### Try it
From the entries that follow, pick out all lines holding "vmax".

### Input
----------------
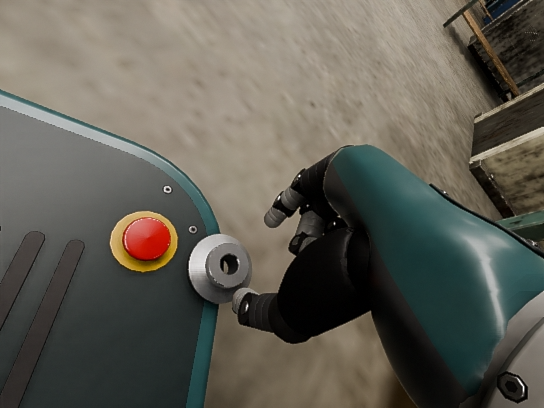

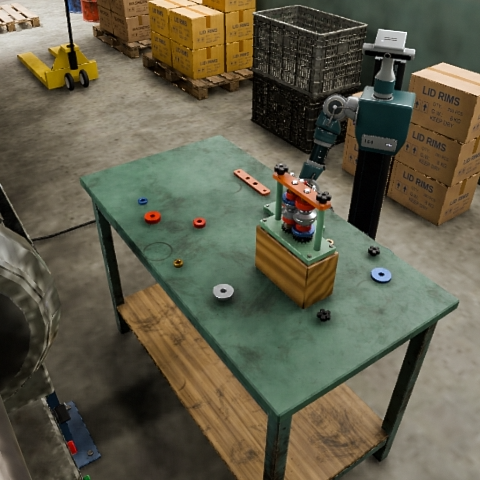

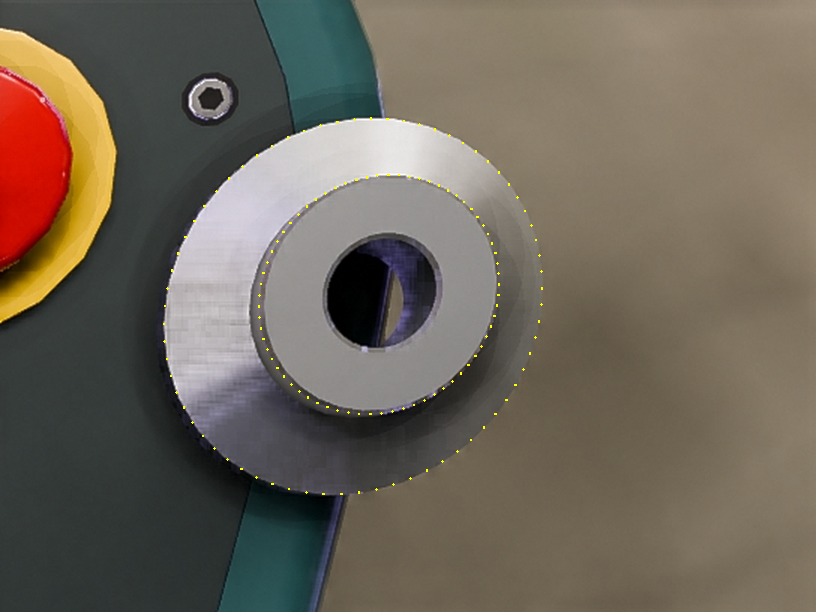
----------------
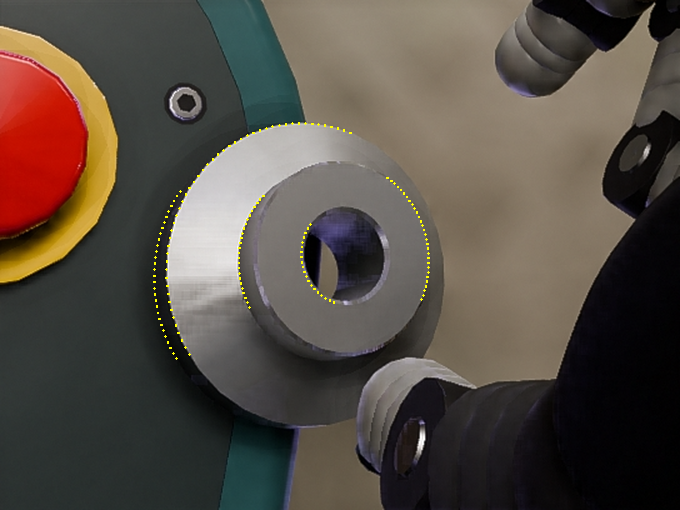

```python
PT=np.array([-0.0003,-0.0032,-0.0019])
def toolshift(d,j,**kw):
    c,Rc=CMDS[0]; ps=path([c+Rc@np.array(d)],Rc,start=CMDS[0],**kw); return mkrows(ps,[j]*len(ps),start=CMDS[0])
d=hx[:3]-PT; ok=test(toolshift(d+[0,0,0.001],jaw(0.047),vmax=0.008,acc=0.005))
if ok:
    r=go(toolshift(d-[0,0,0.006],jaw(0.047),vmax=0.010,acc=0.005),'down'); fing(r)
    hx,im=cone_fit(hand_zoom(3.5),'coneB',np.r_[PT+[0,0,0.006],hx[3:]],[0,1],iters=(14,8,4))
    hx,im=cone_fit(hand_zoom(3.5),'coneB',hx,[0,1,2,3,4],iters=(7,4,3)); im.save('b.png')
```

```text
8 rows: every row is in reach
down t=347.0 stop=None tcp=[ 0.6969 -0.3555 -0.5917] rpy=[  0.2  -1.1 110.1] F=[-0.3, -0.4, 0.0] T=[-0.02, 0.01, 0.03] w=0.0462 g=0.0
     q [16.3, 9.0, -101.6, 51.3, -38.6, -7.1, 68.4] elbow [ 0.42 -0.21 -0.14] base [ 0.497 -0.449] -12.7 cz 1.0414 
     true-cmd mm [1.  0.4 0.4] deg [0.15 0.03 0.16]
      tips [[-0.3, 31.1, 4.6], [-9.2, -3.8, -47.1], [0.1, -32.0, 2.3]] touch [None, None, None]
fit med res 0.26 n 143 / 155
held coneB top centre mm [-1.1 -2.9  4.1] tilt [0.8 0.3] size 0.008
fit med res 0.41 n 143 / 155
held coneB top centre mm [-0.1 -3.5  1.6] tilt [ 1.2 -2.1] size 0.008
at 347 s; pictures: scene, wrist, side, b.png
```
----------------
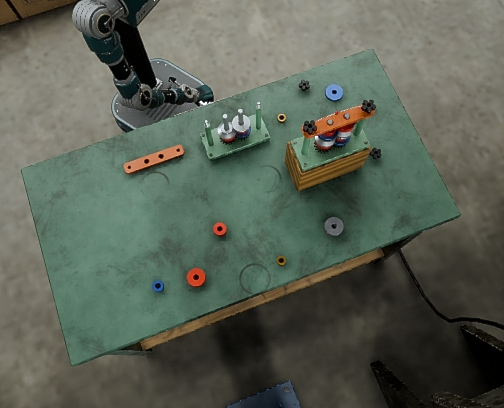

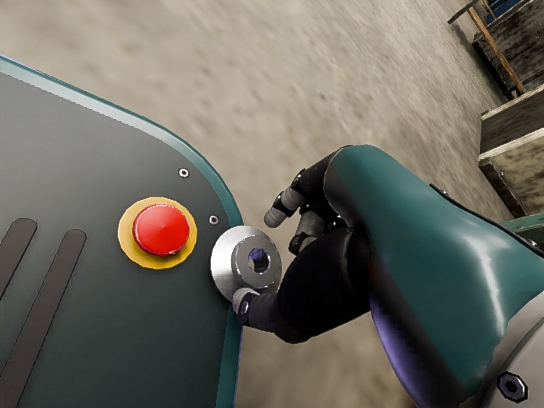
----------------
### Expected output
d=hx[:3]-PT; ok=test(toolshift(d+[0,0,0.001],jaw(0.047),vmax=0.008,acc=0.005))
    r=go(toolshift(d-[0,0,0.006],jaw(0.047),vmax=0.010,acc=0.005),'down'); fing(r)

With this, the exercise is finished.